Et le paradoxe du régime de santé est que ce contexte mène à la surconsommation. L’État est un mauvais assureur. Dans les termes de Boucher-Palda (2000, p. 57), on constate que « Il n’y a aucun lien direct entre l’assurance obtenue et le prix payé. …les citoyens sont portés à demander une protection excessive ». On conclut de cette logique que le rationnement des services de santé et son corollaire, la file d’attente, sont l’aboutissement incontournable de la socialisation de la santé en régime démocratique.
Les adeptes du monopole public se révèlent clairement incohérents à cet égard. Ils prônent d’une part la monopolisation publique intégrale au nom de la solidarité et de l’entraide aux défavorisés, sous le prétexte que l’État est un despote bénévolant, un instrument de générosité et de compassion. Ils postulent d’autre part que le même mécanisme politique, sans monopole public, suscitera l’avènement d’une santé à deux vitesses et laissera les soins de santé publics se détériorer parce que les patients détournés vers le marché retireront leur clientèle et leur appui aux services publics. En d’autres termes, la solidarité ne peut venir que du monopole public, mais si on lui retire son monopole et qu’on l’abandonne aux règles du jeu du scrutin, le gouvernement obéira au calcul des choix publics exposé ci-dessus. Ils reconnaissent donc implicitement le caractère illusoire de la solidarité par l’État. Le retrait du monopole de la santé à l’État constitue, à leurs yeux, un danger intolérable.[3]

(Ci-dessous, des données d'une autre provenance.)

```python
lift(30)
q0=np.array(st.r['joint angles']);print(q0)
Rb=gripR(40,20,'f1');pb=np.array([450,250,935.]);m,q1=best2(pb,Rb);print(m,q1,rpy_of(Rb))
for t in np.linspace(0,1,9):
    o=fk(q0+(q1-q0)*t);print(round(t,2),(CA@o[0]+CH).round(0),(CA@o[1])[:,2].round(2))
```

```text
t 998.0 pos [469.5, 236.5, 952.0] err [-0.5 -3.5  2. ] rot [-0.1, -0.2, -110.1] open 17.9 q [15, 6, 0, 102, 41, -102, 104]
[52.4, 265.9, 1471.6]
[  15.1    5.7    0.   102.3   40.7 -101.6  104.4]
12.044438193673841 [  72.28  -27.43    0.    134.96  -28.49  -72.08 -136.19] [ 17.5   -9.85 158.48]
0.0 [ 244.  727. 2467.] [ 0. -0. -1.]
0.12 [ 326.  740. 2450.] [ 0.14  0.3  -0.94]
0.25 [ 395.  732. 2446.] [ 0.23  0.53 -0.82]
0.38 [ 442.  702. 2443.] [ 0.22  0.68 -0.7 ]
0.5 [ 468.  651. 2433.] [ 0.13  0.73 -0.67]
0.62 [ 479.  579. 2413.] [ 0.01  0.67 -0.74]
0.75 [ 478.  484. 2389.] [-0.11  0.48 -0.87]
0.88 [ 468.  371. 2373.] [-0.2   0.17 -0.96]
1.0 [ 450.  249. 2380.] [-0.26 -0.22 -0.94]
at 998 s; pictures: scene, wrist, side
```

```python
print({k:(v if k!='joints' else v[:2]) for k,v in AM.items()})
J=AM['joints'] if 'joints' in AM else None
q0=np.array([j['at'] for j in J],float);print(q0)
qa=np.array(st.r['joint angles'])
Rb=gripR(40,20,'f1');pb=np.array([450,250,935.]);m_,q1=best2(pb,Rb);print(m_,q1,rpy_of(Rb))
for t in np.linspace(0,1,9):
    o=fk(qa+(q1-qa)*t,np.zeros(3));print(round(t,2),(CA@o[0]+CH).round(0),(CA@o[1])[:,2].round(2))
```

Autre dimension significative de la santé socialisée : Les régimes publics mesquinent à l’endroit des services aux personnes gravement malades, mais offrent une multiplicité de services aux gens peu malades. On peut dès lors comprendre la tendance durable des gouvernements à détourner les ressources des soins coûteux destinés au faible nombre de personnes gravement malades, au profit d’une multiplicité de services de réconfort réclamés par le grand nombre pour des malaises mineurs. Ces derniers profitent à des masses tandis que les services intensifs concentrent des sommes énormes sur de petits groupes politiquement moins rentables. Les fonds publics servent d’abord au plus grand confort et au bien-être des personnes âgées, des malades chroniques et des handicapés mentaux, par opposition aux soins intensifs à l’américaine pour les gens dont la santé ou la vie est menacée. Convenons que l’attachement sentimental pour la médecine socialisée repose moins sur le noble idéal de la compassion ou sur la fidélité aux préférences générales, qu’en premier lieu sur le souci de la majorité d’accéder à l’assurance illimitée aux frais des autres.
[1] Wilson, L. S., « The Socialization of Medical Insurance in Canada », Revue canadienne d’économique,vol. XVII, mai 1985, pp. 355-76.
[2] Epple et Romano (1996) ont fait avec rigueur la généralisation de cette approche à l’ensemble de la production publique. Les observations empiriques s’avèrent ambiguës sur cette question. (Tuohy, Flood et Stabile, 2004)
[3] Lire à ce sujet l’argumentation de Pierre Lemieux, « Informational Cascades: Why Everybody Thinks Alike », Le Québécois Libre, 133, 22 novembre, 2003.